Per questo, è stata fondamentale la narrazione della provenienza working class. Non era una strategia di comunicazione, era vero: entrambi nati e cresciuti in una council house, i Gallagher crebbero con la sola madre, senza progetti universitari né ambizioni accademiche. Liam e Noel ci insistettero così tanto, però, che arrivarono a definirsi più con questa lente che con quell’altra, decisamente più ambiziosa e infatti meno rispettata, di eredi dei Beatles. Così, i rivali venivano screditati tramite lo stesso metro: i Blur diventarono i «middle-class bastards», e i Radiohead dei «boring bunch of fucking students». Nonostante la fama e lo stardom che arrivarono praticamente immediate – nel 1996 2,5 milioni di cittadini britannici si misero in coda per il concerto di Knebworth: il 4 per cento della popolazione di tutto il Regno Unito – gli Oasis non smisero mai di battere il tasto della classe. Ancora nel documentario Supersonic del 2016, con i nostri all’alba dei 50 anni, Noel diceva frasi come: «Siamo arrivati dal niente, e volevamo tutto». Curioso come nel 1994, lo stesso anno di uscita di Definitely Maybe, vedeva la luce anche il più grande successo di Notorious B.I.G. – “Juicy” – con un testo che esprimeva gli stessi – ma declinati in salsa afroamericana – concetti degli Oasis: «Born sinner, the opposite of a winner / Remember when I used to eat sardines for dinner».

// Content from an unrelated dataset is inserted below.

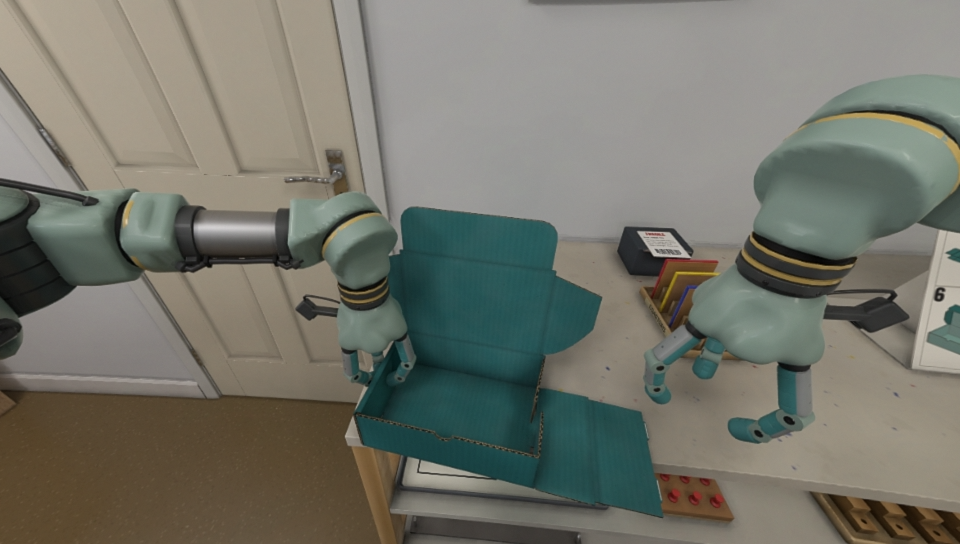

L’altro ingrediente fondamentale di questo fascino che ancora perdura è ancora più intangibile, e lo riassumerei nella parola: attitudine. Non è un concetto slegato da quello di classe, e allo stesso tempo non penso sia da confondere con il ribellismo. L’attitudine degli Oasis non era quella autodistruttiva di una Amy Winehouse, di un Kurt Cobain, di un Sid Vicious o uno dei molti componenti del Club of 27. Sì, la droga è stata fondamentale nel loro racconto, ma a differenza di questi ribelli tristi, i Gallagher sono stati soprattutto ribelli cattivi. Gli Oasis hanno voluto essere una gang: la loro attitudine è quella del gruppo di teppisti seduti sulla panchina che non devi guardare negli occhi quando ci passi vicino. «I hope the pair of them catch AIDS and die because I fucking hate them two», una delle più famose frasi di Liam, diretta a Graham Coxon e Damon Albarn, non rientra nemmeno nel più estremo copione del musicista maledetto: è puro bullismo. E nonostante la scorrettezza, i bulli hanno la loro aura, la violenza ha il suo fascino: noi lo sappiamo dalle scuole medie, il mondo lo sa dalla notte dei tempi.
Credo sia tutto questo, insomma, l’umami nascosto, anzi proibito, che ha contribuito a uno status di cult così unico degli Oasis. Naturalmente, anche questo ha a che fare con una questione di classe. Dopotutto le prime gang nacquero a metà Ottocento, quando la regolamentazione del lavoro minorile, diventata più severa e quindi umana, riempì le strade delle metropoli occidentali di ragazzini poveri ma ormai inoccupati, che non si potevano più sbattere in fabbrica, ma che non erano nemmeno più dei bambini – la scuola dell’obbligo arrivò a fine secolo, e fino ai 10 anni. Di questi giovani uomini non si sapeva che farne, come controllarli. Loro, allora, si organizzavano da soli: in bande che facevano paura, che facevano casino. Facevano anche dei gruppi musicali, a volte.